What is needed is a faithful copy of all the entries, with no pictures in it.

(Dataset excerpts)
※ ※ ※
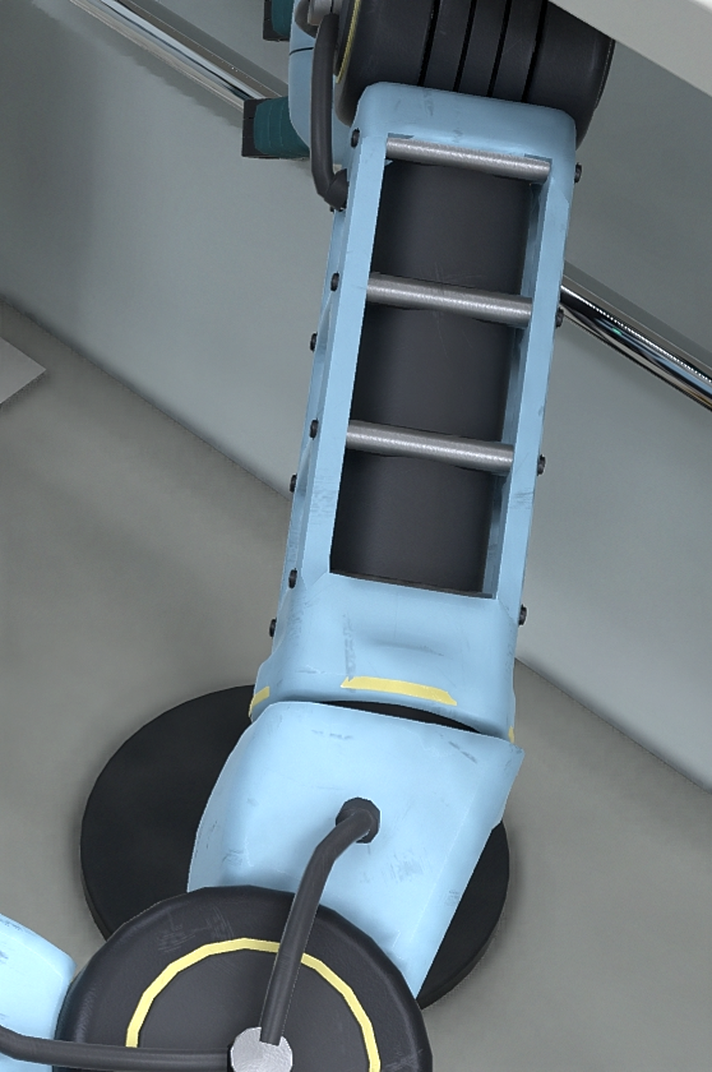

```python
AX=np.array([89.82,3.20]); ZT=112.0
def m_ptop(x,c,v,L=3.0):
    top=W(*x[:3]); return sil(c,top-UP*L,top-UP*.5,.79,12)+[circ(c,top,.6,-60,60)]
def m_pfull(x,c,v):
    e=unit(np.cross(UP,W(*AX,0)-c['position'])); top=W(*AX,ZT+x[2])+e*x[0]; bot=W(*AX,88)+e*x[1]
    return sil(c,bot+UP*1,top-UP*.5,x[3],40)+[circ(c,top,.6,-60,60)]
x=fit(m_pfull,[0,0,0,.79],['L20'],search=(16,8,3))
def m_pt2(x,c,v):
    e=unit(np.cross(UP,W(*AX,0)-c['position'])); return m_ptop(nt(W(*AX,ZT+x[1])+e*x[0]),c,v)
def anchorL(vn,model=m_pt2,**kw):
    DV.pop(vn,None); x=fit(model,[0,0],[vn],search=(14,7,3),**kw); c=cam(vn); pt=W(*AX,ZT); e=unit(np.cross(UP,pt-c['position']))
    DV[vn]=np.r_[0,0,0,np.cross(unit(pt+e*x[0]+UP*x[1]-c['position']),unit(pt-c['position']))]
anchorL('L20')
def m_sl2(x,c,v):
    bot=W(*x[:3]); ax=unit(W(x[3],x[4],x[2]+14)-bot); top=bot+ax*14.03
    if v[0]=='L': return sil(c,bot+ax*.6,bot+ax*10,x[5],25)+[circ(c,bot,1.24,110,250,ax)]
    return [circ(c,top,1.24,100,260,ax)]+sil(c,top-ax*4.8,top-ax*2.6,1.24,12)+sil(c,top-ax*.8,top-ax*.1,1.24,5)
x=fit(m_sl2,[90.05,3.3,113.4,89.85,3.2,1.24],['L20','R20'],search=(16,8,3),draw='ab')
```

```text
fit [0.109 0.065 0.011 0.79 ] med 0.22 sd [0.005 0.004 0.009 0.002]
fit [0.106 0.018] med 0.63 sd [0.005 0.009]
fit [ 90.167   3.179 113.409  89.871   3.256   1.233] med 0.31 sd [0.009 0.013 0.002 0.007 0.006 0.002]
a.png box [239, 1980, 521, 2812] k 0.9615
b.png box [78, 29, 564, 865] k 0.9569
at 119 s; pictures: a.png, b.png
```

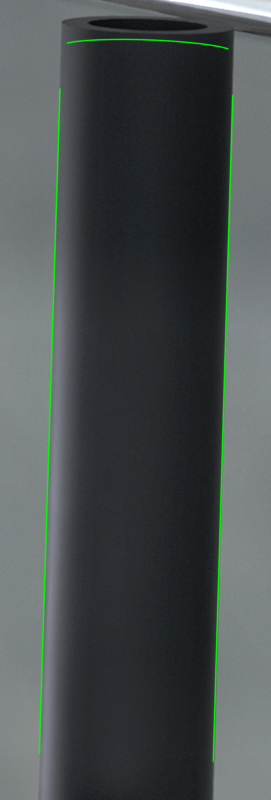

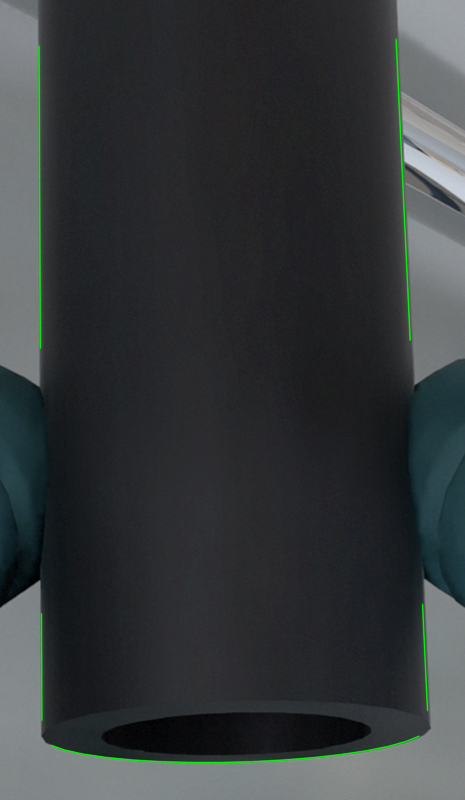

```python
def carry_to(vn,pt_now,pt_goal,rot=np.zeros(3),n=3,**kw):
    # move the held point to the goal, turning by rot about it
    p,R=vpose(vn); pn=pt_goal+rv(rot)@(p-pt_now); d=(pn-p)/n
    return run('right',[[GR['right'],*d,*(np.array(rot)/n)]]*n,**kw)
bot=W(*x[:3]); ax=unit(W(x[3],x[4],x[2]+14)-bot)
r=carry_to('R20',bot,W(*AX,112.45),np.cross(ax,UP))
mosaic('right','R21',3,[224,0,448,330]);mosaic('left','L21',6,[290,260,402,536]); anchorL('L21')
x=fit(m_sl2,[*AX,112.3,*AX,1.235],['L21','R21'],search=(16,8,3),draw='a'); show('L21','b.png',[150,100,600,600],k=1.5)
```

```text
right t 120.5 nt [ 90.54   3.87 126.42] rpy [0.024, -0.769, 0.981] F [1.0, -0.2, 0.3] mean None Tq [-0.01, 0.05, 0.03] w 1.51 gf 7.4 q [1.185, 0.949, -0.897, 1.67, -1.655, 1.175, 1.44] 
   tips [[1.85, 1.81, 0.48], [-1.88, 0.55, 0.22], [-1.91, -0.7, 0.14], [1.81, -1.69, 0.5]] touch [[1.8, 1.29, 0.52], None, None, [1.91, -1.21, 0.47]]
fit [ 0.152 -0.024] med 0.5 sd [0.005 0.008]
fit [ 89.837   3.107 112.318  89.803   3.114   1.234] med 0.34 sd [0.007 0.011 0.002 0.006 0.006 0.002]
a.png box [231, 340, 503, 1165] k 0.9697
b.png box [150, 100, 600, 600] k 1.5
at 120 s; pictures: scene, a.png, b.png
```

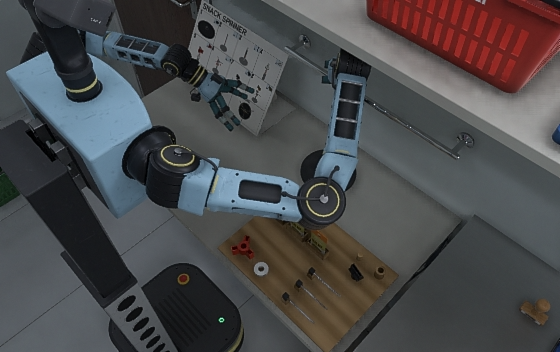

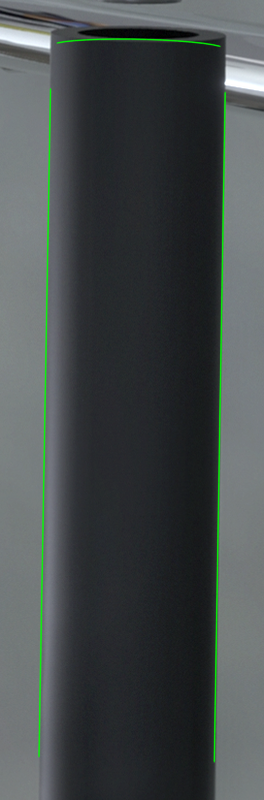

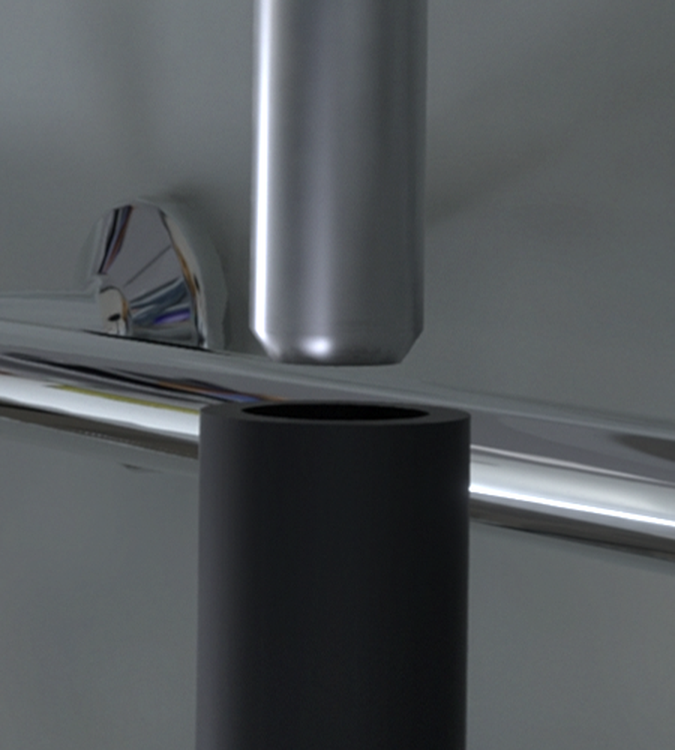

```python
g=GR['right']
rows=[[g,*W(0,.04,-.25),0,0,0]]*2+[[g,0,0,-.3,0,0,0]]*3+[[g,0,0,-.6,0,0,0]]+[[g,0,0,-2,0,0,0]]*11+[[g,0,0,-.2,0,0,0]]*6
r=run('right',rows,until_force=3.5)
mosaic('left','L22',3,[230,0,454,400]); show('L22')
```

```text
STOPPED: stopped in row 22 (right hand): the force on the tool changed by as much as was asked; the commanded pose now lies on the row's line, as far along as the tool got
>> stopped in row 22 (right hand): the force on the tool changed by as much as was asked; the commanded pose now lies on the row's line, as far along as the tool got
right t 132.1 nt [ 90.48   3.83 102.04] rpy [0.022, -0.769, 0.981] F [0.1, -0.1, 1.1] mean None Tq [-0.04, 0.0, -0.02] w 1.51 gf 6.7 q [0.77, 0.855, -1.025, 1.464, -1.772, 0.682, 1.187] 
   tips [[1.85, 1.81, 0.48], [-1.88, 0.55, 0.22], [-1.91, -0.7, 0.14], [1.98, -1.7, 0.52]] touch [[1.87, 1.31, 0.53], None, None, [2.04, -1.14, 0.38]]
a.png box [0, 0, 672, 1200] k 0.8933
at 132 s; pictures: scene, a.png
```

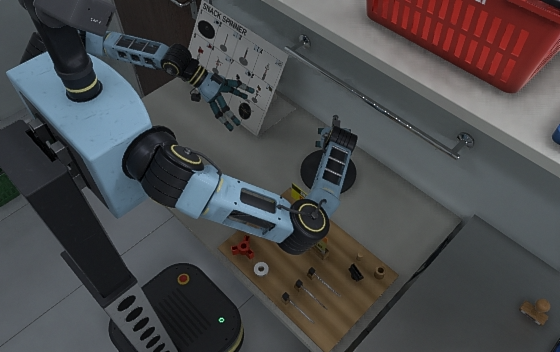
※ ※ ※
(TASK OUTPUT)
```python
AX=np.array([89.82,3.20]); ZT=112.0
def m_ptop(x,c,v,L=3.0):
    top=W(*x[:3]); return sil(c,top-UP*L,top-UP*.5,.79,12)+[circ(c,top,.6,-60,60)]
def m_pfull(x,c,v):
    e=unit(np.cross(UP,W(*AX,0)-c['position'])); top=W(*AX,ZT+x[2])+e*x[0]; bot=W(*AX,88)+e*x[1]
    return sil(c,bot+UP*1,top-UP*.5,x[3],40)+[circ(c,top,.6,-60,60)]
x=fit(m_pfull,[0,0,0,.79],['L20'],search=(16,8,3))
def m_pt2(x,c,v):
    e=unit(np.cross(UP,W(*AX,0)-c['position'])); return m_ptop(nt(W(*AX,ZT+x[1])+e*x[0]),c,v)
def anchorL(vn,model=m_pt2,**kw):
    DV.pop(vn,None); x=fit(model,[0,0],[vn],search=(14,7,3),**kw); c=cam(vn); pt=W(*AX,ZT); e=unit(np.cross(UP,pt-c['position']))
    DV[vn]=np.r_[0,0,0,np.cross(unit(pt+e*x[0]+UP*x[1]-c['position']),unit(pt-c['position']))]
anchorL('L20')
def m_sl2(x,c,v):
    bot=W(*x[:3]); ax=unit(W(x[3],x[4],x[2]+14)-bot); top=bot+ax*14.03
    if v[0]=='L': return sil(c,bot+ax*.6,bot+ax*10,x[5],25)+[circ(c,bot,1.24,110,250,ax)]
    return [circ(c,top,1.24,100,260,ax)]+sil(c,top-ax*4.8,top-ax*2.6,1.24,12)+sil(c,top-ax*.8,top-ax*.1,1.24,5)
x=fit(m_sl2,[90.05,3.3,113.4,89.85,3.2,1.24],['L20','R20'],search=(16,8,3),draw='ab')
```

```text
fit [0.109 0.065 0.011 0.79 ] med 0.22 sd [0.005 0.004 0.009 0.002]
fit [0.106 0.018] med 0.63 sd [0.005 0.009]
fit [ 90.167   3.179 113.409  89.871   3.256   1.233] med 0.31 sd [0.009 0.013 0.002 0.007 0.006 0.002]
a.png box [239, 1980, 521, 2812] k 0.9615
b.png box [78, 29, 564, 865] k 0.9569
at 119 s; pictures: a.png, b.png
```



```python
def carry_to(vn,pt_now,pt_goal,rot=np.zeros(3),n=3,**kw):
    # move the held point to the goal, turning by rot about it
    p,R=vpose(vn); pn=pt_goal+rv(rot)@(p-pt_now); d=(pn-p)/n
    return run('right',[[GR['right'],*d,*(np.array(rot)/n)]]*n,**kw)
bot=W(*x[:3]); ax=unit(W(x[3],x[4],x[2]+14)-bot)
r=carry_to('R20',bot,W(*AX,112.45),np.cross(ax,UP))
mosaic('right','R21',3,[224,0,448,330]);mosaic('left','L21',6,[290,260,402,536]); anchorL('L21')
x=fit(m_sl2,[*AX,112.3,*AX,1.235],['L21','R21'],search=(16,8,3),draw='a'); show('L21','b.png',[150,100,600,600],k=1.5)
```

```text
right t 120.5 nt [ 90.54   3.87 126.42] rpy [0.024, -0.769, 0.981] F [1.0, -0.2, 0.3] mean None Tq [-0.01, 0.05, 0.03] w 1.51 gf 7.4 q [1.185, 0.949, -0.897, 1.67, -1.655, 1.175, 1.44] 
   tips [[1.85, 1.81, 0.48], [-1.88, 0.55, 0.22], [-1.91, -0.7, 0.14], [1.81, -1.69, 0.5]] touch [[1.8, 1.29, 0.52], None, None, [1.91, -1.21, 0.47]]
fit [ 0.152 -0.024] med 0.5 sd [0.005 0.008]
fit [ 89.837   3.107 112.318  89.803   3.114   1.234] med 0.34 sd [0.007 0.011 0.002 0.006 0.006 0.002]
a.png box [231, 340, 503, 1165] k 0.9697
b.png box [150, 100, 600, 600] k 1.5
at 120 s; pictures: scene, a.png, b.png
```




```python
g=GR['right']
rows=[[g,*W(0,.04,-.25),0,0,0]]*2+[[g,0,0,-.3,0,0,0]]*3+[[g,0,0,-.6,0,0,0]]+[[g,0,0,-2,0,0,0]]*11+[[g,0,0,-.2,0,0,0]]*6
r=run('right',rows,until_force=3.5)
mosaic('left','L22',3,[230,0,454,400]); show('L22')
```

```text
STOPPED: stopped in row 22 (right hand): the force on the tool changed by as much as was asked; the commanded pose now lies on the row's line, as far along as the tool got
>> stopped in row 22 (right hand): the force on the tool changed by as much as was asked; the commanded pose now lies on the row's line, as far along as the tool got
right t 132.1 nt [ 90.48   3.83 102.04] rpy [0.022, -0.769, 0.981] F [0.1, -0.1, 1.1] mean None Tq [-0.04, 0.0, -0.02] w 1.51 gf 6.7 q [0.77, 0.855, -1.025, 1.464, -1.772, 0.682, 1.187] 
   tips [[1.85, 1.81, 0.48], [-1.88, 0.55, 0.22], [-1.91, -0.7, 0.14], [1.98, -1.7, 0.52]] touch [[1.87, 1.31, 0.53], None, None, [2.04, -1.14, 0.38]]
a.png box [0, 0, 672, 1200] k 0.8933
at 132 s; pictures: scene, a.png
```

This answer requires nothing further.